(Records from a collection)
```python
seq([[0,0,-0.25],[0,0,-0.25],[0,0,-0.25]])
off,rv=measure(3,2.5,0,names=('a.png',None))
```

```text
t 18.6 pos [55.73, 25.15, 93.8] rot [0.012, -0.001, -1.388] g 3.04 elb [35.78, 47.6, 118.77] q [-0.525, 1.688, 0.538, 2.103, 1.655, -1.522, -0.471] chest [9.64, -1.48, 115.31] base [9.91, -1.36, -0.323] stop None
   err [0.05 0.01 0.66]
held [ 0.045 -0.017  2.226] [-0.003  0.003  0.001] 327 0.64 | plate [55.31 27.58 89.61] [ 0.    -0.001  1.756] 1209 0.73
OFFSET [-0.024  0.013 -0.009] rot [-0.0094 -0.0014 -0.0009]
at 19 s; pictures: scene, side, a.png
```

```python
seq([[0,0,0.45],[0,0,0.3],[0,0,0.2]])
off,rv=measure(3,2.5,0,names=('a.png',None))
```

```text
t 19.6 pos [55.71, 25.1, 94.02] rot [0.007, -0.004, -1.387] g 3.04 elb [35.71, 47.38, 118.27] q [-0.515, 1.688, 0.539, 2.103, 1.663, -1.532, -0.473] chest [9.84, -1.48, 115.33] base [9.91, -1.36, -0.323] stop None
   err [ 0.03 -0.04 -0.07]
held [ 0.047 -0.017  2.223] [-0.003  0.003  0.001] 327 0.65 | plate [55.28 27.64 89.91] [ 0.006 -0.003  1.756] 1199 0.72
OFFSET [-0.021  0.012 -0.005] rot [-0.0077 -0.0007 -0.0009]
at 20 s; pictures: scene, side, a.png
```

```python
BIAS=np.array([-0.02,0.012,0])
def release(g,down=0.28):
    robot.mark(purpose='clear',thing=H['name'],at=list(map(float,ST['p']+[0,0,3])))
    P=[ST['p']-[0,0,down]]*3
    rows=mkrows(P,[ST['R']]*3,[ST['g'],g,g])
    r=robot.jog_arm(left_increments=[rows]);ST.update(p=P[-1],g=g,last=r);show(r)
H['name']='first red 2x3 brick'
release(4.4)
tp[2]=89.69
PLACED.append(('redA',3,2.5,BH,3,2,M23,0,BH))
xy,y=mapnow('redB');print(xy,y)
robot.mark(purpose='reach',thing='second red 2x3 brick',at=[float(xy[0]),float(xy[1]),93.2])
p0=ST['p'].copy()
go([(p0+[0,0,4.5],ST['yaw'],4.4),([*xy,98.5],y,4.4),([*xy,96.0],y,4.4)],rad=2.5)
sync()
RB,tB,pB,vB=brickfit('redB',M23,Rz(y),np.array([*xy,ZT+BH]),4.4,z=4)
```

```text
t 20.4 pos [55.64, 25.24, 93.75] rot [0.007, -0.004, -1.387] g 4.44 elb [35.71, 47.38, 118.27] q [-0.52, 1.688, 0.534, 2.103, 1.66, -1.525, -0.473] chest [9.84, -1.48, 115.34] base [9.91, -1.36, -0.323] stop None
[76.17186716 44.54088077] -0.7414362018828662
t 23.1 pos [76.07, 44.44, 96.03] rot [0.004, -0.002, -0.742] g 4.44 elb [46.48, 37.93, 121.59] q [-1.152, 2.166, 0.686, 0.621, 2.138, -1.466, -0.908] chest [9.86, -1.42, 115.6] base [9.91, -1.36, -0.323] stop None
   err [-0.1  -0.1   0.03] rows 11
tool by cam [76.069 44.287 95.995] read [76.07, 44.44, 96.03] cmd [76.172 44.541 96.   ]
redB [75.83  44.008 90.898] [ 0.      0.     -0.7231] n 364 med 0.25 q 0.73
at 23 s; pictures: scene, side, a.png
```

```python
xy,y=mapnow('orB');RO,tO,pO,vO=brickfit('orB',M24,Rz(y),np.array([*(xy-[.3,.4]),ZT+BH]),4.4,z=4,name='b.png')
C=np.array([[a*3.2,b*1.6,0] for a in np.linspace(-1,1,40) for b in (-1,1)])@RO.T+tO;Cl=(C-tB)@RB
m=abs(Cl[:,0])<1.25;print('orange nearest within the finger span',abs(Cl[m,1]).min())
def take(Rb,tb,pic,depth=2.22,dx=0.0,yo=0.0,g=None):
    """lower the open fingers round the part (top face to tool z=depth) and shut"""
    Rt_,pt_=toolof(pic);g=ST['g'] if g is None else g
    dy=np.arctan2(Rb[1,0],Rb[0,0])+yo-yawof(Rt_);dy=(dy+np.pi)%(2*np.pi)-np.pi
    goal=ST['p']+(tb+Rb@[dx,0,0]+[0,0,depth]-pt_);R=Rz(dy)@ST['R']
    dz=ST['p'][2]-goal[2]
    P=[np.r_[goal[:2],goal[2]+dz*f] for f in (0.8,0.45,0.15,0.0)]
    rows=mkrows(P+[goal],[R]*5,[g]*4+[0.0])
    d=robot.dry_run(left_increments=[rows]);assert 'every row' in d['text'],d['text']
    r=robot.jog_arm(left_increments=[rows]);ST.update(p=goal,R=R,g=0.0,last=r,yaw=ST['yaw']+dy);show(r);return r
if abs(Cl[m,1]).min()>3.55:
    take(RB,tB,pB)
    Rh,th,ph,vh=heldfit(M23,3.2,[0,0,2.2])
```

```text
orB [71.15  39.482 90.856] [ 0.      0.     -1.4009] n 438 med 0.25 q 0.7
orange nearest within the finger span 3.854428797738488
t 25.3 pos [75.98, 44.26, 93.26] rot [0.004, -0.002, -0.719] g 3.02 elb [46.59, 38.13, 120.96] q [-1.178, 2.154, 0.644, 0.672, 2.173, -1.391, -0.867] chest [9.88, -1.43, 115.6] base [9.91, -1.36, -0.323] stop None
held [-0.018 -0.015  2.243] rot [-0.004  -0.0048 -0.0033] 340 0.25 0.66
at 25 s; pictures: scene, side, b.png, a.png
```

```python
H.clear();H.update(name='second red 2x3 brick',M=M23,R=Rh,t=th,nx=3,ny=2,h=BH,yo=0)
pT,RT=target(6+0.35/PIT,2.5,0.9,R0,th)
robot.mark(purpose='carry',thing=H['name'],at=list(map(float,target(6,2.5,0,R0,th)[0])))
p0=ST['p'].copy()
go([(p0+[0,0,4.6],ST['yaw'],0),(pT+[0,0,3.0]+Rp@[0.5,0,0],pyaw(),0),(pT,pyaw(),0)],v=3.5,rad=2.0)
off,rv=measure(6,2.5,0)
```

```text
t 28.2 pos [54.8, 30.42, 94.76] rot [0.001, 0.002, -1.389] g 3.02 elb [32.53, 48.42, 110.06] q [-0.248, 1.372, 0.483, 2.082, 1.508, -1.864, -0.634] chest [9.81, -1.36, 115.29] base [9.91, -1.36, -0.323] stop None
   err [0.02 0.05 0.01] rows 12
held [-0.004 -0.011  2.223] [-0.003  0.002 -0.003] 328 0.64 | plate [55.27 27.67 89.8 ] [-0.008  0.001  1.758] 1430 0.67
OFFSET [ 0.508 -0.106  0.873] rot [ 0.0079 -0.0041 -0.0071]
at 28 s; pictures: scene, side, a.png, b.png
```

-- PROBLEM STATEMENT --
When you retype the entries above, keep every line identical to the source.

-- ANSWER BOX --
```python
seq([[0,0,-0.25],[0,0,-0.25],[0,0,-0.25]])
off,rv=measure(3,2.5,0,names=('a.png',None))
```

```text
t 18.6 pos [55.73, 25.15, 93.8] rot [0.012, -0.001, -1.388] g 3.04 elb [35.78, 47.6, 118.77] q [-0.525, 1.688, 0.538, 2.103, 1.655, -1.522, -0.471] chest [9.64, -1.48, 115.31] base [9.91, -1.36, -0.323] stop None
   err [0.05 0.01 0.66]
held [ 0.045 -0.017  2.226] [-0.003  0.003  0.001] 327 0.64 | plate [55.31 27.58 89.61] [ 0.    -0.001  1.756] 1209 0.73
OFFSET [-0.024  0.013 -0.009] rot [-0.0094 -0.0014 -0.0009]
at 19 s; pictures: scene, side, a.png
```

```python
seq([[0,0,0.45],[0,0,0.3],[0,0,0.2]])
off,rv=measure(3,2.5,0,names=('a.png',None))
```

```text
t 19.6 pos [55.71, 25.1, 94.02] rot [0.007, -0.004, -1.387] g 3.04 elb [35.71, 47.38, 118.27] q [-0.515, 1.688, 0.539, 2.103, 1.663, -1.532, -0.473] chest [9.84, -1.48, 115.33] base [9.91, -1.36, -0.323] stop None
   err [ 0.03 -0.04 -0.07]
held [ 0.047 -0.017  2.223] [-0.003  0.003  0.001] 327 0.65 | plate [55.28 27.64 89.91] [ 0.006 -0.003  1.756] 1199 0.72
OFFSET [-0.021  0.012 -0.005] rot [-0.0077 -0.0007 -0.0009]
at 20 s; pictures: scene, side, a.png
```

```python
BIAS=np.array([-0.02,0.012,0])
def release(g,down=0.28):
    robot.mark(purpose='clear',thing=H['name'],at=list(map(float,ST['p']+[0,0,3])))
    P=[ST['p']-[0,0,down]]*3
    rows=mkrows(P,[ST['R']]*3,[ST['g'],g,g])
    r=robot.jog_arm(left_increments=[rows]);ST.update(p=P[-1],g=g,last=r);show(r)
H['name']='first red 2x3 brick'
release(4.4)
tp[2]=89.69
PLACED.append(('redA',3,2.5,BH,3,2,M23,0,BH))
xy,y=mapnow('redB');print(xy,y)
robot.mark(purpose='reach',thing='second red 2x3 brick',at=[float(xy[0]),float(xy[1]),93.2])
p0=ST['p'].copy()
go([(p0+[0,0,4.5],ST['yaw'],4.4),([*xy,98.5],y,4.4),([*xy,96.0],y,4.4)],rad=2.5)
sync()
RB,tB,pB,vB=brickfit('redB',M23,Rz(y),np.array([*xy,ZT+BH]),4.4,z=4)
```

```text
t 20.4 pos [55.64, 25.24, 93.75] rot [0.007, -0.004, -1.387] g 4.44 elb [35.71, 47.38, 118.27] q [-0.52, 1.688, 0.534, 2.103, 1.66, -1.525, -0.473] chest [9.84, -1.48, 115.34] base [9.91, -1.36, -0.323] stop None
[76.17186716 44.54088077] -0.7414362018828662
t 23.1 pos [76.07, 44.44, 96.03] rot [0.004, -0.002, -0.742] g 4.44 elb [46.48, 37.93, 121.59] q [-1.152, 2.166, 0.686, 0.621, 2.138, -1.466, -0.908] chest [9.86, -1.42, 115.6] base [9.91, -1.36, -0.323] stop None
   err [-0.1  -0.1   0.03] rows 11
tool by cam [76.069 44.287 95.995] read [76.07, 44.44, 96.03] cmd [76.172 44.541 96.   ]
redB [75.83  44.008 90.898] [ 0.      0.     -0.7231] n 364 med 0.25 q 0.73
at 23 s; pictures: scene, side, a.png
```

```python
xy,y=mapnow('orB');RO,tO,pO,vO=brickfit('orB',M24,Rz(y),np.array([*(xy-[.3,.4]),ZT+BH]),4.4,z=4,name='b.png')
C=np.array([[a*3.2,b*1.6,0] for a in np.linspace(-1,1,40) for b in (-1,1)])@RO.T+tO;Cl=(C-tB)@RB
m=abs(Cl[:,0])<1.25;print('orange nearest within the finger span',abs(Cl[m,1]).min())
def take(Rb,tb,pic,depth=2.22,dx=0.0,yo=0.0,g=None):
    """lower the open fingers round the part (top face to tool z=depth) and shut"""
    Rt_,pt_=toolof(pic);g=ST['g'] if g is None else g
    dy=np.arctan2(Rb[1,0],Rb[0,0])+yo-yawof(Rt_);dy=(dy+np.pi)%(2*np.pi)-np.pi
    goal=ST['p']+(tb+Rb@[dx,0,0]+[0,0,depth]-pt_);R=Rz(dy)@ST['R']
    dz=ST['p'][2]-goal[2]
    P=[np.r_[goal[:2],goal[2]+dz*f] for f in (0.8,0.45,0.15,0.0)]
    rows=mkrows(P+[goal],[R]*5,[g]*4+[0.0])
    d=robot.dry_run(left_increments=[rows]);assert 'every row' in d['text'],d['text']
    r=robot.jog_arm(left_increments=[rows]);ST.update(p=goal,R=R,g=0.0,last=r,yaw=ST['yaw']+dy);show(r);return r
if abs(Cl[m,1]).min()>3.55:
    take(RB,tB,pB)
    Rh,th,ph,vh=heldfit(M23,3.2,[0,0,2.2])
```

```text
orB [71.15  39.482 90.856] [ 0.      0.     -1.4009] n 438 med 0.25 q 0.7
orange nearest within the finger span 3.854428797738488
t 25.3 pos [75.98, 44.26, 93.26] rot [0.004, -0.002, -0.719] g 3.02 elb [46.59, 38.13, 120.96] q [-1.178, 2.154, 0.644, 0.672, 2.173, -1.391, -0.867] chest [9.88, -1.43, 115.6] base [9.91, -1.36, -0.323] stop None
held [-0.018 -0.015  2.243] rot [-0.004  -0.0048 -0.0033] 340 0.25 0.66
at 25 s; pictures: scene, side, b.png, a.png
```

```python
H.clear();H.update(name='second red 2x3 brick',M=M23,R=Rh,t=th,nx=3,ny=2,h=BH,yo=0)
pT,RT=target(6+0.35/PIT,2.5,0.9,R0,th)
robot.mark(purpose='carry',thing=H['name'],at=list(map(float,target(6,2.5,0,R0,th)[0])))
p0=ST['p'].copy()
go([(p0+[0,0,4.6],ST['yaw'],0),(pT+[0,0,3.0]+Rp@[0.5,0,0],pyaw(),0),(pT,pyaw(),0)],v=3.5,rad=2.0)
off,rv=measure(6,2.5,0)
```

```text
t 28.2 pos [54.8, 30.42, 94.76] rot [0.001, 0.002, -1.389] g 3.02 elb [32.53, 48.42, 110.06] q [-0.248, 1.372, 0.483, 2.082, 1.508, -1.864, -0.634] chest [9.81, -1.36, 115.29] base [9.91, -1.36, -0.323] stop None
   err [0.02 0.05 0.01] rows 12
held [-0.004 -0.011  2.223] [-0.003  0.002 -0.003] 328 0.64 | plate [55.27 27.67 89.8 ] [-0.008  0.001  1.758] 1430 0.67
OFFSET [ 0.508 -0.106  0.873] rot [ 0.0079 -0.0041 -0.0071]
at 28 s; pictures: scene, side, a.png, b.png
```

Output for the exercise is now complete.